Dr P. Prayer Elmo Raj

Assistant Professor,

PG and Research Department of English

Pachaiyappa’s College

Chennai, India

Abstract

“Darupadi,” the epic character, is subversively presented by Mahasweta Devi’s short story challenging patriarchal and oppressive social systems. The story depicts how patriarchal power establishes itself as a hazard to the female other by trailing the prerequisites of contingencies that meld together history, politics and social systems. Draupadi challenges the society through transgression and ruination which can override the normal interpretive strategies of a society where the female other is imposed with a subjective self-consolidation. What is unachievable by the female other is indistinctly reproofed through a keen defiance of sexual differential. Thus, female body becomes a site for resistance subverting imposition of patriarchal authority and power in order to disengage gender through violence. Draupadi counters patriarchal power through body to overcome isolation, destitution and desertion from the social institutions that are supposed to fashion the rights of women. Body shaming and dishonour, consequently, becomes a site for enunciation to counter act the deployment of power over the body. This essay attempts to map how Devi, in her story, employs and asserts female body as a site of resistance.

Keywords: Draupadi, Spivak, Body, Resistance, Power                                             

Introduction

“Draupadi” is a tribalised and demythicised version of the epic character Draupadi. Situated in Santhal tribe, Dopdi, a naxal activist of the seventies radically challenges authoritarianism, hegemony and patriarchal value systems. Draupadi, who cannot pronounce her Sanskrit name ‘Draupadi,’ is also known as Dopdi, the tribalized form of ‘Draupadi.’ While Draupadi in the epic Mahabharata is a renowned character, Dopdi is on the list of the wanted. Mahabharata is “an accretive epic, where the “scared” geography of an ancient battle is slowly expanded by succeeding generations of poets so that the secular geography of the expanding Aryan colony can present itself as identical with it and thus justify itself” (Spivak 387). The character tenders an instance for a brutal contract between men, the “efficient cause” for lengthy battle. Senanayak, the army officer who detains and humiliates Dopdi, is a “pluralist aesthete” contributing in the “production of an exploitative society” (Spivak 381). Senanayak kills Dopdi’s husband, Dulna with the help of Dukhiram Gharai and uses the dead body as a snare to trap her. The brave and courageous Dopdi ethically enunciated and faithfully followed the code of the tribe which in turn allowed Senanayak to calculate her shifts and moves that he could apprehend her. Within the episode of capture and humiliation, Senanayak establishes himself as a menace to the female other by pursuing the preconditions of eventualities that braids the “historical moment.”Senanayak is preset within class foundations reflecting the “gentlemen revolutionaries” who are dormant and oblique. His “doublethink” and innate incongruities are explicitly seen in theory not in praxis.  

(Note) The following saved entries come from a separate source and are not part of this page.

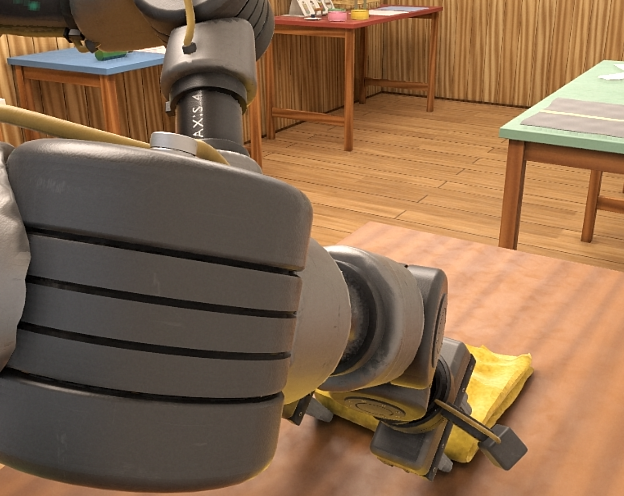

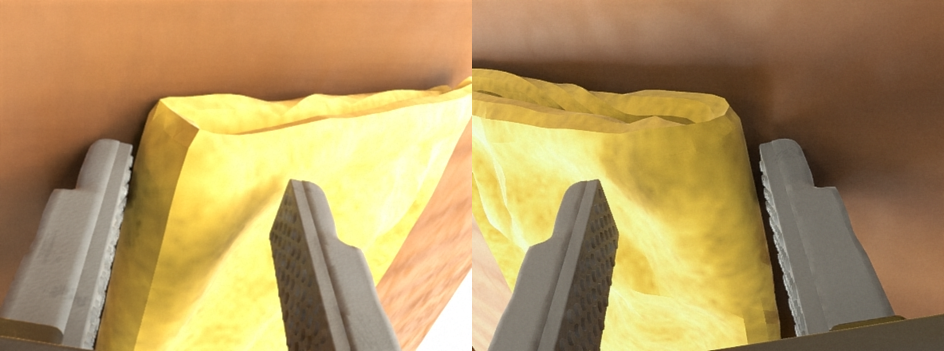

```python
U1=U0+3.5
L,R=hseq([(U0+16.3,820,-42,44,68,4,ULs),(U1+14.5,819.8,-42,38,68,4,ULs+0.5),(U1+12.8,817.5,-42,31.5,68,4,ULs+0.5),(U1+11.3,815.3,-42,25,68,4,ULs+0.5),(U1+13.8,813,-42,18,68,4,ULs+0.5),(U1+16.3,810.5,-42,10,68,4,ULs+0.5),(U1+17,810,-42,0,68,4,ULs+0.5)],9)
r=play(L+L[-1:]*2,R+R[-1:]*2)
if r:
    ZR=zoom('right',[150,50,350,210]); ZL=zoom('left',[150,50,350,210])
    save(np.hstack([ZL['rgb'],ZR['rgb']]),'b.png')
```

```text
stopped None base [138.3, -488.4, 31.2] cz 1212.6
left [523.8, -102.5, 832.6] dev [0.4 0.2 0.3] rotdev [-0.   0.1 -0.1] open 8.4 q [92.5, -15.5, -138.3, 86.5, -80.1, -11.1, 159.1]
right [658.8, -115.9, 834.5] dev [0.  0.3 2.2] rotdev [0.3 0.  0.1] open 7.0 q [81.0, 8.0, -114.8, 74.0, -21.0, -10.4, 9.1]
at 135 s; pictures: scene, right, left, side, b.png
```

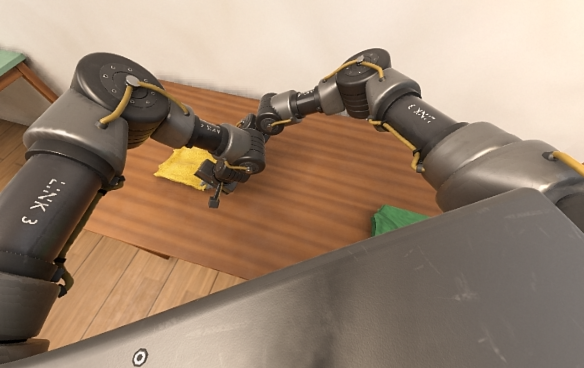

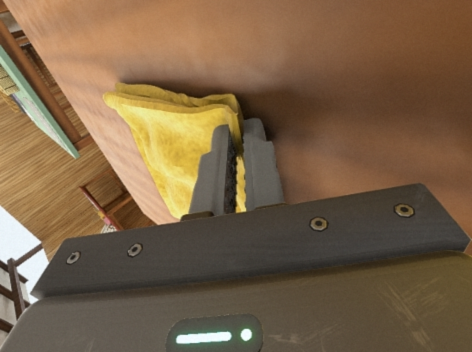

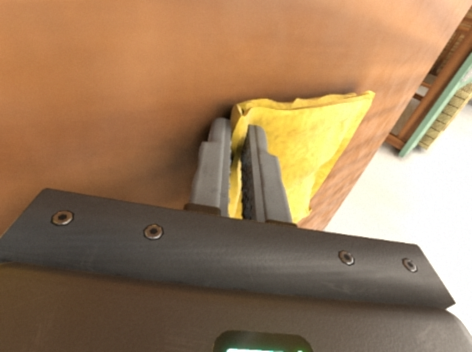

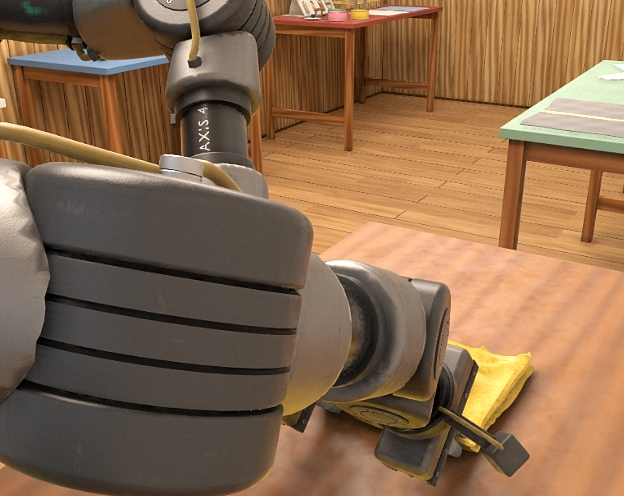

“Draupadi” is a “moment caught between two deconstructive formulas: on the one hand, a law that is fabricated with a view to its own transgression, on the other, the undoing of the binary opposition between the intellectual and the rural struggles” (Spivak 386). Thus, the story necessitates a “historical mircology” to decipher the settings and prospects of Dopdi’s subverting intentions. What might be considered as an “interpretive” scheme veils the possibilities of freedom to the female subject through self-consolidation of the self. The personal becomes political (See Spivak 382) by indistinguishably entwining history and politics distinctively with the “sexual differential.”Stripping is a political reprimand given to Dopdi but she remains naked publicly. Dopdi is “at once a palimpsest and a contradiction” (Spivak388). The unattainable historical is implicitly found in the sexual differential that is expressed through the body “subject” that poignantly defy the reputation attributed to the sexual. Thus, she challenges patriarchy to confront her as an unconfirmed “objective historical monument” (Spivak 389).

Draupadi is a meta-narrative that subverts authoritarianism and chauvinism by challenging conservative traditions that mute the tribal and gendered subaltern. An explicit portrayal of violence on a tribal woman and her ultimate resistance by denying clothing brings to light the exploitive and suppressive nature of political power:

“Her breasts are bitten raw, the nipples torn.”

 “Then a billion moons pass. A billion lunar years. Opening her eyes after a million light years, Draupadi, strangely enough, sees sky and moon. Slowly the bloodied nailheads shift from her brain. Trying to move, she feels her arms and legs still tied to four posts. Something sticky under her ass and waist. Her own blood. Only the gag has been removed. Incredible thirst. In case she says “water” she catches her lower lip in her teeth. She senses that her vagina is bleeding. How many came to make her?” (Devi 401).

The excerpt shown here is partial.